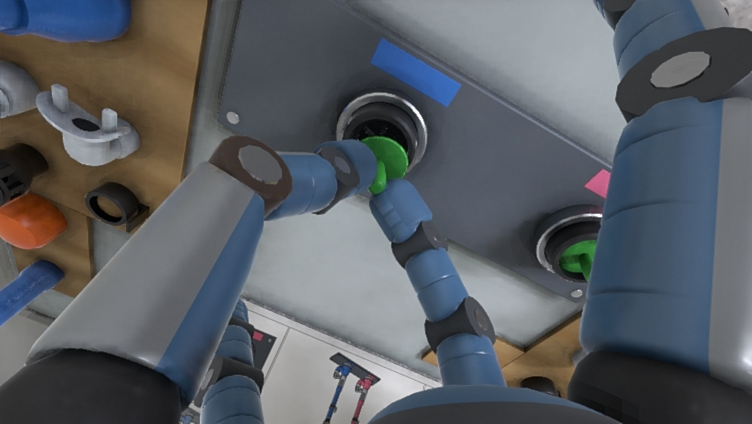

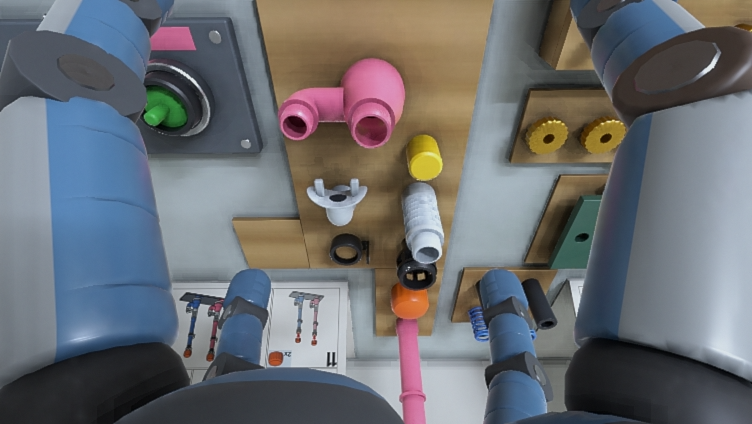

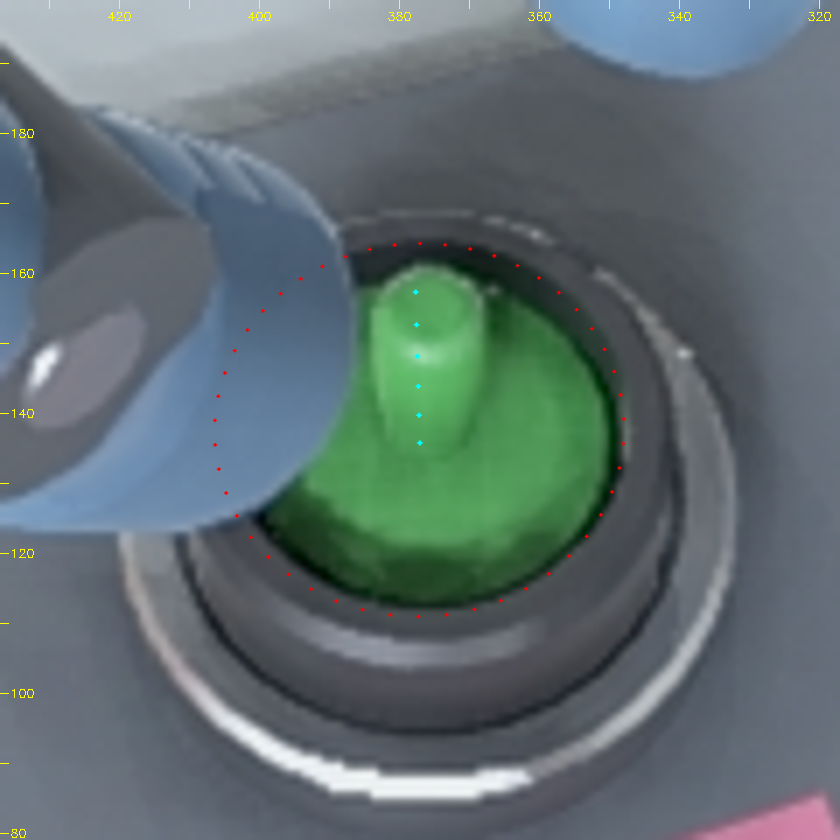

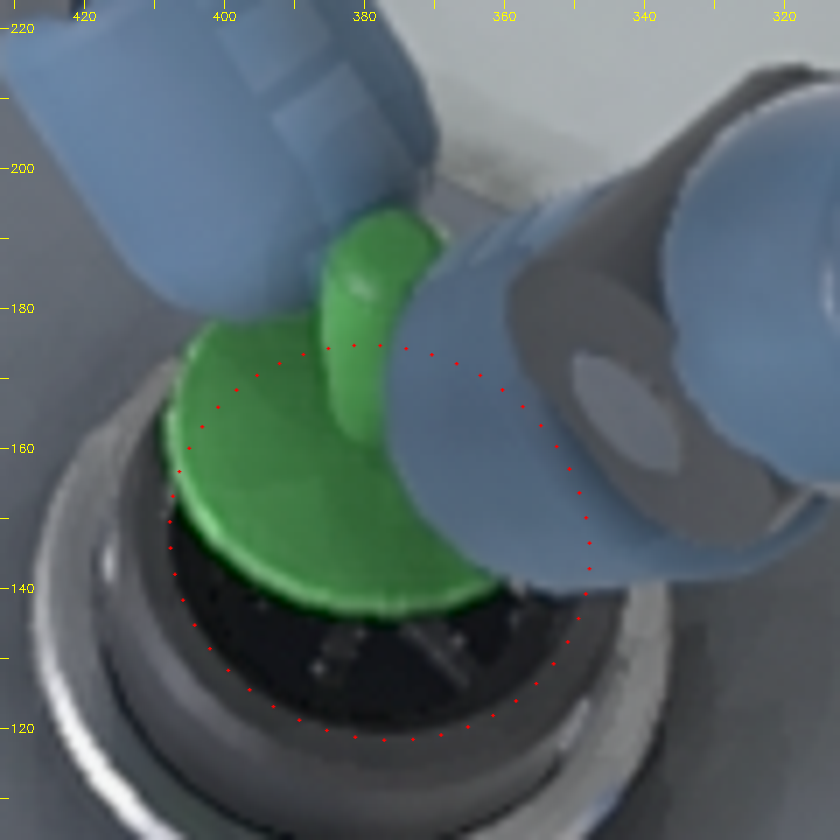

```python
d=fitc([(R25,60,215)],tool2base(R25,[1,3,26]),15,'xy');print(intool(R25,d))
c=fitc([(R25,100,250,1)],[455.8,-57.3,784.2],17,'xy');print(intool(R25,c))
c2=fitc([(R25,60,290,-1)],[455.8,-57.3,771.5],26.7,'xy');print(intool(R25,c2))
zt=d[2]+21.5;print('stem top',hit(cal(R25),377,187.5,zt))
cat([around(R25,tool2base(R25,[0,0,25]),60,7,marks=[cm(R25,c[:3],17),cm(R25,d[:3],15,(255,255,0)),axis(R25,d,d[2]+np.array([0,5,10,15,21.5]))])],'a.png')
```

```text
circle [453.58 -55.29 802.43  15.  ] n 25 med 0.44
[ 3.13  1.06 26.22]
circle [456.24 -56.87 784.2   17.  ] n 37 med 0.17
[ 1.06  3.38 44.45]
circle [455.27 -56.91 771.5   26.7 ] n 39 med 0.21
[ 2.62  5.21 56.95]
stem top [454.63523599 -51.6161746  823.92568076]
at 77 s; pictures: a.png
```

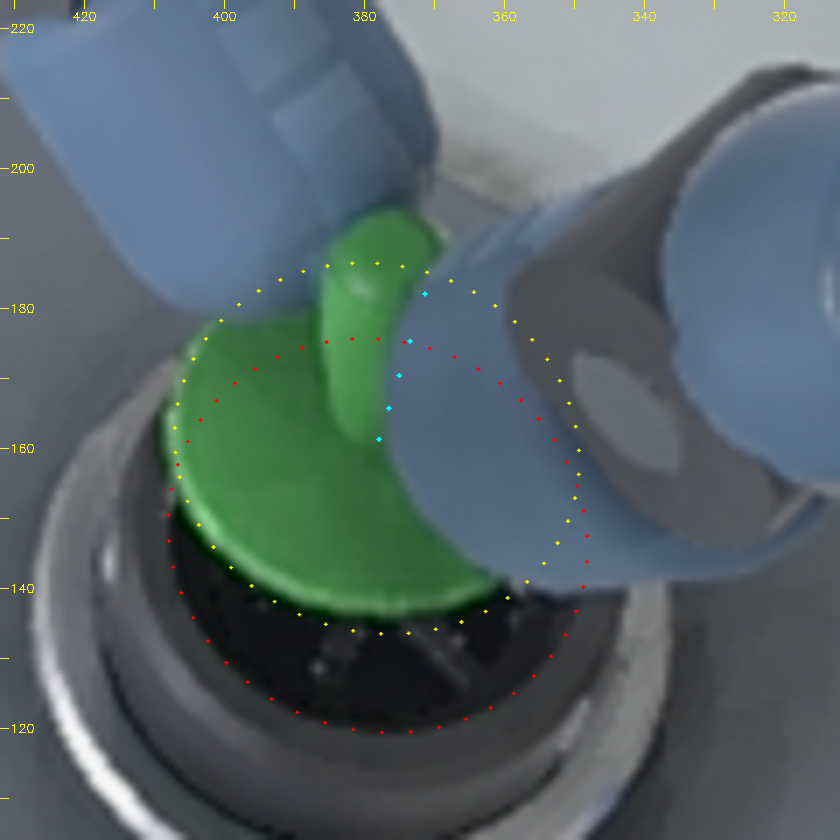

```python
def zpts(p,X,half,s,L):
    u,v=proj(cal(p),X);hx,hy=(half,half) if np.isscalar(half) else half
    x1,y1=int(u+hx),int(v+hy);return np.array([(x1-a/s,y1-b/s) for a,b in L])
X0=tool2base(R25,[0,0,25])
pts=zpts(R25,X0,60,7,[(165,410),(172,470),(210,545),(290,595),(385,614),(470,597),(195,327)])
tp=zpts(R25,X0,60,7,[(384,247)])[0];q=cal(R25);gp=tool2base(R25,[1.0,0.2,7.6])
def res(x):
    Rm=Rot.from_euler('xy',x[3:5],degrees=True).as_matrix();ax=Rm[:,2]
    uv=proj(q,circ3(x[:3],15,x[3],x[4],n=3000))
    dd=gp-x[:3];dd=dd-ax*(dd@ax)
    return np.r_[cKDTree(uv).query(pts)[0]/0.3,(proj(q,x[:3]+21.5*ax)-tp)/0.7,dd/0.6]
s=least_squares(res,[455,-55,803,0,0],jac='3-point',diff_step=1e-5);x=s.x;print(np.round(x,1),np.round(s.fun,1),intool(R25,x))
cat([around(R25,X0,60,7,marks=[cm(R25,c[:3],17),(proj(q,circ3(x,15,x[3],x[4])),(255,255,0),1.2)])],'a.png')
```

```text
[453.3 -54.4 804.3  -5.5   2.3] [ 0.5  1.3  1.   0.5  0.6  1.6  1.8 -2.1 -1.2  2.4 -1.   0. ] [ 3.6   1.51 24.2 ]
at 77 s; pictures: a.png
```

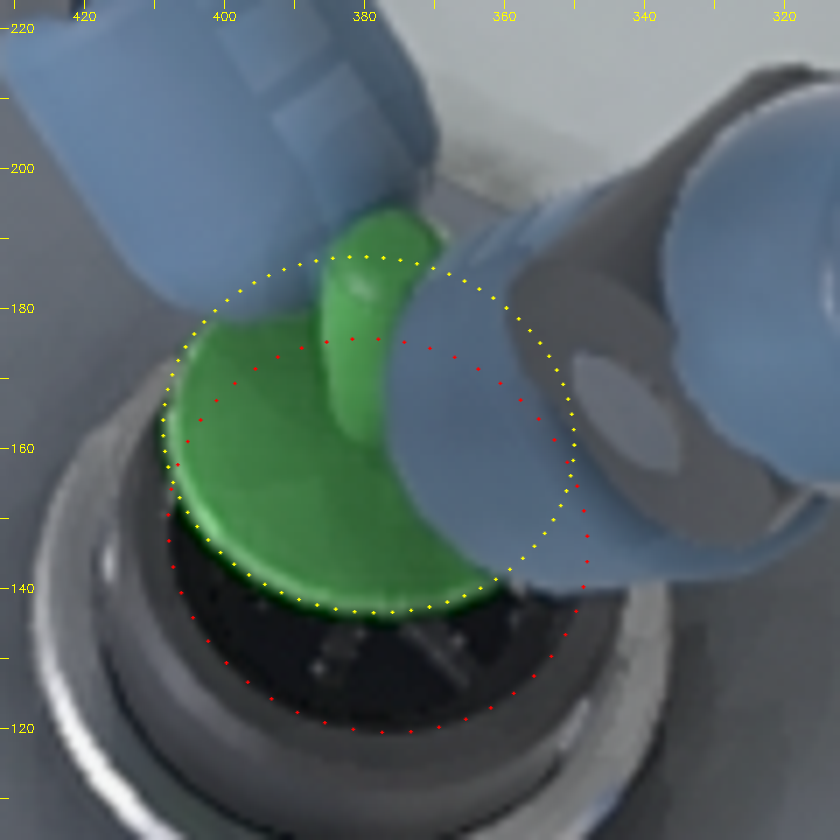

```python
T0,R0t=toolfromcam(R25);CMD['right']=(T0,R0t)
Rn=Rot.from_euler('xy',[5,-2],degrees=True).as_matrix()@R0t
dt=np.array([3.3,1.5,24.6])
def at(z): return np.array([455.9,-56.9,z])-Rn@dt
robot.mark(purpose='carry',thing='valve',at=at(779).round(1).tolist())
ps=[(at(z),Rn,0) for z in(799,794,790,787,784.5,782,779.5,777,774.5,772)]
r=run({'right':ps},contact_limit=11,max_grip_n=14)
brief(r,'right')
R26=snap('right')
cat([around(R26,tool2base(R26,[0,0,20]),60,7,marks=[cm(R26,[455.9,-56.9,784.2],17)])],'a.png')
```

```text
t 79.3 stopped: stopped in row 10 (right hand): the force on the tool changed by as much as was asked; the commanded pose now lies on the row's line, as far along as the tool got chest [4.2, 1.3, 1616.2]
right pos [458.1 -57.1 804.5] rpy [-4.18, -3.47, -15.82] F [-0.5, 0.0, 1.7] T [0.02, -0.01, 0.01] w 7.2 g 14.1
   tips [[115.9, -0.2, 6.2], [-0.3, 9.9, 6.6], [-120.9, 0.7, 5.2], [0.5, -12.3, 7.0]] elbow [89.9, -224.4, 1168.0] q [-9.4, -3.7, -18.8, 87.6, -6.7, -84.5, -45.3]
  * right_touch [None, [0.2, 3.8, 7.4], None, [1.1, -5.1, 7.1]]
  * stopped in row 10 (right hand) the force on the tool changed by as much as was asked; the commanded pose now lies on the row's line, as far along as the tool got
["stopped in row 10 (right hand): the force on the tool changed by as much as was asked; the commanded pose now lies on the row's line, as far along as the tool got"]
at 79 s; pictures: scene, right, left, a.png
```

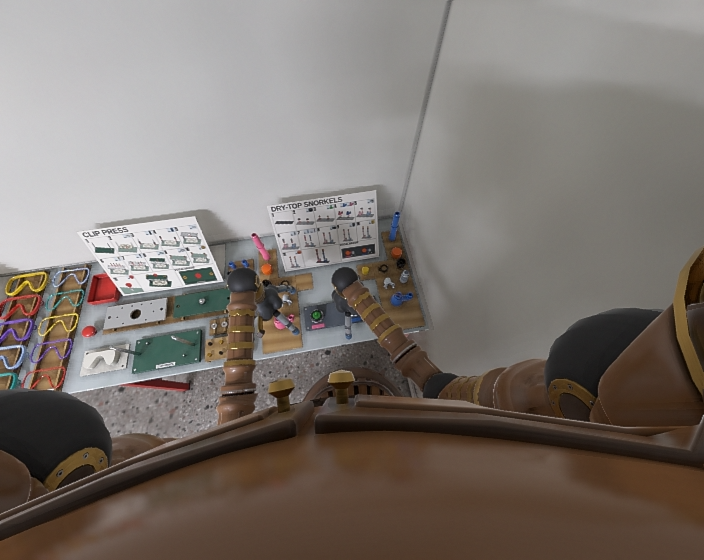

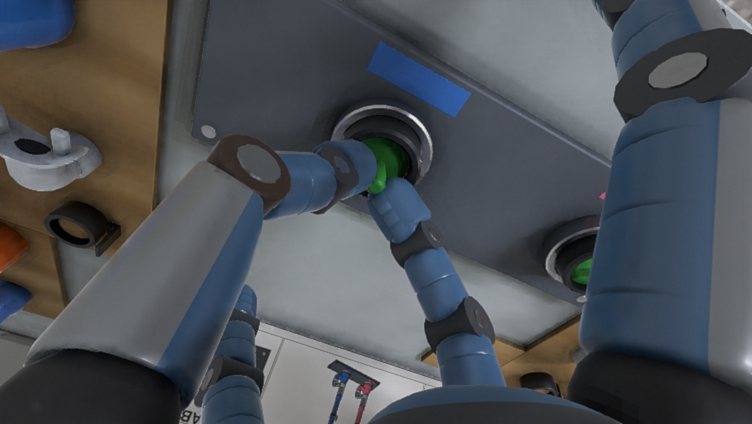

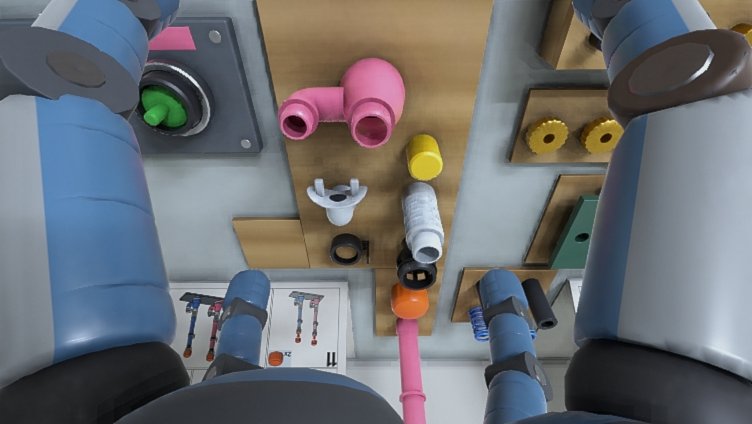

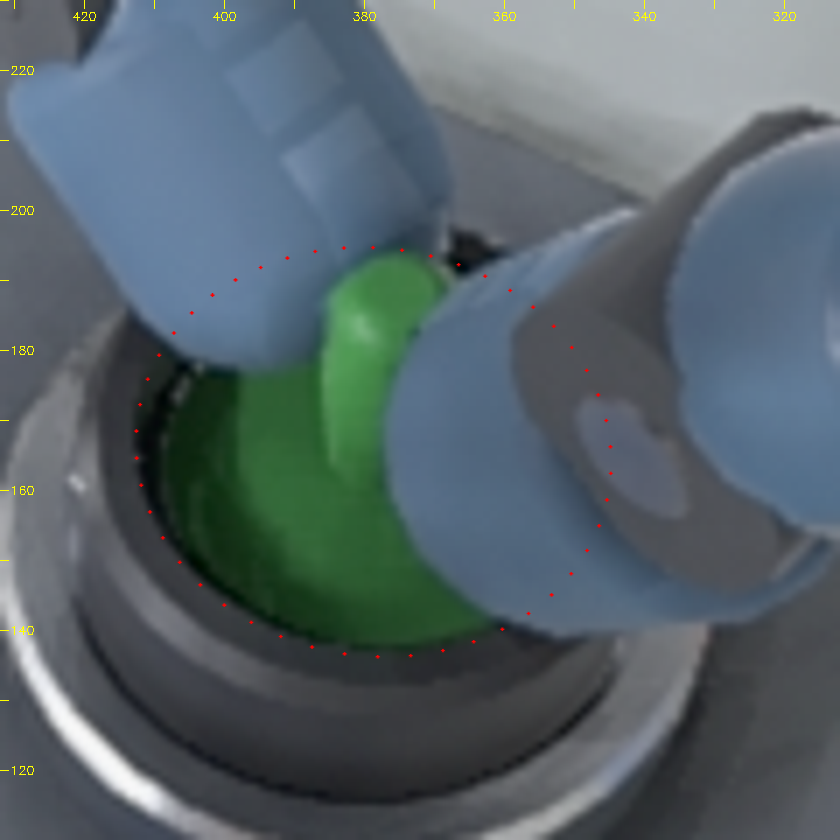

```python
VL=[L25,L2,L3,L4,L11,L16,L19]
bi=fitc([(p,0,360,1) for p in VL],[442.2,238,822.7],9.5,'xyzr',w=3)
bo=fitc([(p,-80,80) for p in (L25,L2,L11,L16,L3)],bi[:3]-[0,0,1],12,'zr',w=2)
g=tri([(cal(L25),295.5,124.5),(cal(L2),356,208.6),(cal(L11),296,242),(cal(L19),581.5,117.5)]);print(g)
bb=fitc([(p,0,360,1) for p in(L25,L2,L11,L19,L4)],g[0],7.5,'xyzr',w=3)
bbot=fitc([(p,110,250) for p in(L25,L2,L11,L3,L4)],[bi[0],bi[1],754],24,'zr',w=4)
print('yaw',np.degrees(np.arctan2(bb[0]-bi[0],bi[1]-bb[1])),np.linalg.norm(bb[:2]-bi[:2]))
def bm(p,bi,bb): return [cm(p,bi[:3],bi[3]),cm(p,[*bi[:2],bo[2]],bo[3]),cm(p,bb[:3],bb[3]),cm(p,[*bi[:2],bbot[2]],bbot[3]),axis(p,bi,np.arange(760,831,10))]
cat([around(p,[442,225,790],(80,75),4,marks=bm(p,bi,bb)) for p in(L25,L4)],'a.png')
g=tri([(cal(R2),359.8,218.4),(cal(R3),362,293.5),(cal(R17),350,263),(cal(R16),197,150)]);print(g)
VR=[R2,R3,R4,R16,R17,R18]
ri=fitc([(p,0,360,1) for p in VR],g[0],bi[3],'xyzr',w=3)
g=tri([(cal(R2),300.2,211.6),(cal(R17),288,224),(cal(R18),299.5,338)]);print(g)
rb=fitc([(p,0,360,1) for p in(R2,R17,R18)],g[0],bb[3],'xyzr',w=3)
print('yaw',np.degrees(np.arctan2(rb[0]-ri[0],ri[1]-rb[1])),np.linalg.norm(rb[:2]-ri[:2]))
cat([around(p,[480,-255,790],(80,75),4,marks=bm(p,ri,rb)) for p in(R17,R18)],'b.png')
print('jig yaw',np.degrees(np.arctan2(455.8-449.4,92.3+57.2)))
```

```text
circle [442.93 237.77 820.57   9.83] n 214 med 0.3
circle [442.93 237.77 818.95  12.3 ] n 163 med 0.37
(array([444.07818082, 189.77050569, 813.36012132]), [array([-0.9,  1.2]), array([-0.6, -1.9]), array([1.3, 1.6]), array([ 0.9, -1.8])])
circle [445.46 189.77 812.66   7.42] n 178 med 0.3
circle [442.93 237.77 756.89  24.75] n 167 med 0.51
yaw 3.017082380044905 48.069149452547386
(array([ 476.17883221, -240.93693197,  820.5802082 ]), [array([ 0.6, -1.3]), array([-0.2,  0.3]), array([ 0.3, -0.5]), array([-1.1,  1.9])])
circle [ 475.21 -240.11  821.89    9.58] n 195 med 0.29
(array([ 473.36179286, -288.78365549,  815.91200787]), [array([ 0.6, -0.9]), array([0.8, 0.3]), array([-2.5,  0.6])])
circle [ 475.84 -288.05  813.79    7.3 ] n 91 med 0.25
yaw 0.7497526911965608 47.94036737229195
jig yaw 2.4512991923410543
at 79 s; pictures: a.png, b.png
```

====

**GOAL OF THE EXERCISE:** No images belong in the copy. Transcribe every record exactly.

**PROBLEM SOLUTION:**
```python
d=fitc([(R25,60,215)],tool2base(R25,[1,3,26]),15,'xy');print(intool(R25,d))
c=fitc([(R25,100,250,1)],[455.8,-57.3,784.2],17,'xy');print(intool(R25,c))
c2=fitc([(R25,60,290,-1)],[455.8,-57.3,771.5],26.7,'xy');print(intool(R25,c2))
zt=d[2]+21.5;print('stem top',hit(cal(R25),377,187.5,zt))
cat([around(R25,tool2base(R25,[0,0,25]),60,7,marks=[cm(R25,c[:3],17),cm(R25,d[:3],15,(255,255,0)),axis(R25,d,d[2]+np.array([0,5,10,15,21.5]))])],'a.png')
```

```text
circle [453.58 -55.29 802.43  15.  ] n 25 med 0.44
[ 3.13  1.06 26.22]
circle [456.24 -56.87 784.2   17.  ] n 37 med 0.17
[ 1.06  3.38 44.45]
circle [455.27 -56.91 771.5   26.7 ] n 39 med 0.21
[ 2.62  5.21 56.95]
stem top [454.63523599 -51.6161746  823.92568076]
at 77 s; pictures: a.png
```


```python
def zpts(p,X,half,s,L):
    u,v=proj(cal(p),X);hx,hy=(half,half) if np.isscalar(half) else half
    x1,y1=int(u+hx),int(v+hy);return np.array([(x1-a/s,y1-b/s) for a,b in L])
X0=tool2base(R25,[0,0,25])
pts=zpts(R25,X0,60,7,[(165,410),(172,470),(210,545),(290,595),(385,614),(470,597),(195,327)])
tp=zpts(R25,X0,60,7,[(384,247)])[0];q=cal(R25);gp=tool2base(R25,[1.0,0.2,7.6])
def res(x):
    Rm=Rot.from_euler('xy',x[3:5],degrees=True).as_matrix();ax=Rm[:,2]
    uv=proj(q,circ3(x[:3],15,x[3],x[4],n=3000))
    dd=gp-x[:3];dd=dd-ax*(dd@ax)
    return np.r_[cKDTree(uv).query(pts)[0]/0.3,(proj(q,x[:3]+21.5*ax)-tp)/0.7,dd/0.6]
s=least_squares(res,[455,-55,803,0,0],jac='3-point',diff_step=1e-5);x=s.x;print(np.round(x,1),np.round(s.fun,1),intool(R25,x))
cat([around(R25,X0,60,7,marks=[cm(R25,c[:3],17),(proj(q,circ3(x,15,x[3],x[4])),(255,255,0),1.2)])],'a.png')
```

```text
[453.3 -54.4 804.3  -5.5   2.3] [ 0.5  1.3  1.   0.5  0.6  1.6  1.8 -2.1 -1.2  2.4 -1.   0. ] [ 3.6   1.51 24.2 ]
at 77 s; pictures: a.png
```


```python
T0,R0t=toolfromcam(R25);CMD['right']=(T0,R0t)
Rn=Rot.from_euler('xy',[5,-2],degrees=True).as_matrix()@R0t
dt=np.array([3.3,1.5,24.6])
def at(z): return np.array([455.9,-56.9,z])-Rn@dt
robot.mark(purpose='carry',thing='valve',at=at(779).round(1).tolist())
ps=[(at(z),Rn,0) for z in(799,794,790,787,784.5,782,779.5,777,774.5,772)]
r=run({'right':ps},contact_limit=11,max_grip_n=14)
brief(r,'right')
R26=snap('right')
cat([around(R26,tool2base(R26,[0,0,20]),60,7,marks=[cm(R26,[455.9,-56.9,784.2],17)])],'a.png')
```

```text
t 79.3 stopped: stopped in row 10 (right hand): the force on the tool changed by as much as was asked; the commanded pose now lies on the row's line, as far along as the tool got chest [4.2, 1.3, 1616.2]
right pos [458.1 -57.1 804.5] rpy [-4.18, -3.47, -15.82] F [-0.5, 0.0, 1.7] T [0.02, -0.01, 0.01] w 7.2 g 14.1
   tips [[115.9, -0.2, 6.2], [-0.3, 9.9, 6.6], [-120.9, 0.7, 5.2], [0.5, -12.3, 7.0]] elbow [89.9, -224.4, 1168.0] q [-9.4, -3.7, -18.8, 87.6, -6.7, -84.5, -45.3]
  * right_touch [None, [0.2, 3.8, 7.4], None, [1.1, -5.1, 7.1]]
  * stopped in row 10 (right hand) the force on the tool changed by as much as was asked; the commanded pose now lies on the row's line, as far along as the tool got
["stopped in row 10 (right hand): the force on the tool changed by as much as was asked; the commanded pose now lies on the row's line, as far along as the tool got"]
at 79 s; pictures: scene, right, left, a.png
```





```python
VL=[L25,L2,L3,L4,L11,L16,L19]
bi=fitc([(p,0,360,1) for p in VL],[442.2,238,822.7],9.5,'xyzr',w=3)
bo=fitc([(p,-80,80) for p in (L25,L2,L11,L16,L3)],bi[:3]-[0,0,1],12,'zr',w=2)
g=tri([(cal(L25),295.5,124.5),(cal(L2),356,208.6),(cal(L11),296,242),(cal(L19),581.5,117.5)]);print(g)
bb=fitc([(p,0,360,1) for p in(L25,L2,L11,L19,L4)],g[0],7.5,'xyzr',w=3)
bbot=fitc([(p,110,250) for p in(L25,L2,L11,L3,L4)],[bi[0],bi[1],754],24,'zr',w=4)
print('yaw',np.degrees(np.arctan2(bb[0]-bi[0],bi[1]-bb[1])),np.linalg.norm(bb[:2]-bi[:2]))
def bm(p,bi,bb): return [cm(p,bi[:3],bi[3]),cm(p,[*bi[:2],bo[2]],bo[3]),cm(p,bb[:3],bb[3]),cm(p,[*bi[:2],bbot[2]],bbot[3]),axis(p,bi,np.arange(760,831,10))]
cat([around(p,[442,225,790],(80,75),4,marks=bm(p,bi,bb)) for p in(L25,L4)],'a.png')
g=tri([(cal(R2),359.8,218.4),(cal(R3),362,293.5),(cal(R17),350,263),(cal(R16),197,150)]);print(g)
VR=[R2,R3,R4,R16,R17,R18]
ri=fitc([(p,0,360,1) for p in VR],g[0],bi[3],'xyzr',w=3)
g=tri([(cal(R2),300.2,211.6),(cal(R17),288,224),(cal(R18),299.5,338)]);print(g)
rb=fitc([(p,0,360,1) for p in(R2,R17,R18)],g[0],bb[3],'xyzr',w=3)
print('yaw',np.degrees(np.arctan2(rb[0]-ri[0],ri[1]-rb[1])),np.linalg.norm(rb[:2]-ri[:2]))
cat([around(p,[480,-255,790],(80,75),4,marks=bm(p,ri,rb)) for p in(R17,R18)],'b.png')
print('jig yaw',np.degrees(np.arctan2(455.8-449.4,92.3+57.2)))
```

```text
circle [442.93 237.77 820.57   9.83] n 214 med 0.3
circle [442.93 237.77 818.95  12.3 ] n 163 med 0.37
(array([444.07818082, 189.77050569, 813.36012132]), [array([-0.9,  1.2]), array([-0.6, -1.9]), array([1.3, 1.6]), array([ 0.9, -1.8])])
circle [445.46 189.77 812.66   7.42] n 178 med 0.3
circle [442.93 237.77 756.89  24.75] n 167 med 0.51
yaw 3.017082380044905 48.069149452547386
(array([ 476.17883221, -240.93693197,  820.5802082 ]), [array([ 0.6, -1.3]), array([-0.2,  0.3]), array([ 0.3, -0.5]), array([-1.1,  1.9])])
circle [ 475.21 -240.11  821.89    9.58] n 195 med 0.29
(array([ 473.36179286, -288.78365549,  815.91200787]), [array([ 0.6, -0.9]), array([0.8, 0.3]), array([-2.5,  0.6])])
circle [ 475.84 -288.05  813.79    7.3 ] n 91 med 0.25
yaw 0.7497526911965608 47.94036737229195
jig yaw 2.4512991923410543
at 79 s; pictures: a.png, b.png
```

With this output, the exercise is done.